How Calleo helps you choose wisely
Calleo exists for a very straightforward purpose: to help you buy the right test tools and get value from them quickly and pragmatically. In the context of LoadRunner v26.1, that role becomes even more important because the choices are more complex and the impact is longer-term.
Concretely, Calleo can help you:
- Match editions and deployment models to your reality: Calleo works with customers to understand team structure, delivery model, and infrastructure constraints, then matches those against the LoadRunner portfolio: Professional, Enterprise, Cloud, and related OpenText testing products. That avoids over-buying on features you won’t use, or under-buying and then discovering you can’t integrate performance into your pipeline without a painful upgrade.
- Plan for AI and “performance as code”: v26.1’s AI and DevWeb/MCP directions are powerful, but they only help if your people and processes are ready to use them.
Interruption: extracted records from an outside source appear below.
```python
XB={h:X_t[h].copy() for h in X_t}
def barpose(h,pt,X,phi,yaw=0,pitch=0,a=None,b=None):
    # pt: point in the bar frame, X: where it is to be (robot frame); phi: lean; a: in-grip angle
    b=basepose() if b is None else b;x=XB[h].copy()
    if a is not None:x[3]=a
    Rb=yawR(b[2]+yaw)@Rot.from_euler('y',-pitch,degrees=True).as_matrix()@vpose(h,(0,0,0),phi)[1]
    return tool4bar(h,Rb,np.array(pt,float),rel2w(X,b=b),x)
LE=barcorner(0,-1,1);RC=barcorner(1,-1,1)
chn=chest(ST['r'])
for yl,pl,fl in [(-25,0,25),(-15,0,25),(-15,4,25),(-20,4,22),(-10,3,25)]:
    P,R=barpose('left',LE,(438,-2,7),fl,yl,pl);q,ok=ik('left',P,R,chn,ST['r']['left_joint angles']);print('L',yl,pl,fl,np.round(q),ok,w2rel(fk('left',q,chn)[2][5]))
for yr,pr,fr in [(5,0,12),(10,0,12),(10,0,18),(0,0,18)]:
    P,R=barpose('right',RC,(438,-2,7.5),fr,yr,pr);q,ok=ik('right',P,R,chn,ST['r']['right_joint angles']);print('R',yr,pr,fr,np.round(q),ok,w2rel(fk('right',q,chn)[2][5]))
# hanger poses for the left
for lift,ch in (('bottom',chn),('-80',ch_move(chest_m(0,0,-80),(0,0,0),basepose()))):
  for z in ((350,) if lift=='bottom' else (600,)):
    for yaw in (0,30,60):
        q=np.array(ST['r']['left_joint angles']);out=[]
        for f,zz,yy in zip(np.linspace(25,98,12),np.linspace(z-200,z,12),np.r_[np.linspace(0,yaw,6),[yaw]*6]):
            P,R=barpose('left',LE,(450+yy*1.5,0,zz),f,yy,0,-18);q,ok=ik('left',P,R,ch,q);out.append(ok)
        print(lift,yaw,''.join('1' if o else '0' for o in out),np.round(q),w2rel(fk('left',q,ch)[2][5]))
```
Calleo can advise on where AI-backed scripting will realistically help your teams, where you still need specialist expertise, and how to phase adoption to minimise risk. - De-risk renewals and migrations: If you already own LoadRunner, upgrading to the v26.1, shifting from on-prem to cloud, having a hybrid cloud and on-prem model, or changing license structures are all moments where mistakes are expensive. We understand how licensing, bundling, and roadmaps interact and can help you make decisions that stand up over a 3–5-year horizon, not just this quarter.
- Provide demos and proof-of-value: Before you commit, you can see how AI-assisted scripting, DevWeb, and cloud execution behave against workloads that look like your own, not contrived examples. That helps stakeholders move from curiosity to confidence and provides you with the internal evidence you need to justify spending.
Moving the needle: what to do next
If you want this release to actually change your outcomes, rather than just your version number, a simple sequence can help:
- Clarify your direction: Are you trying to reduce bottlenecks, involve dev more, move to cloud, or all three? That will determine which v26.1 capabilities matter most.
- Map current usage: Where are performance tools used today, by whom, and how often? Identify where AI and DevWeb could unblock real work, not just look impressive in a demo.
- Talk to Calleo about options: Use Calleo to translate those needs into concrete licensing and product choices, with a view on roadmap and total cost over several years.
OpenText has made its intent clear with v26.1: performance testing is becoming smarter, faster, and more widely adopted across teams. This trajectory will continue, and as LoadRunner follows the path UFT One has already gone down, I fully expect to see AI capabilities being rolled in with every new version.
Calleo’s role is to ensure you invest in the right pieces so that as the train pulls out of the station, you’re not left behind.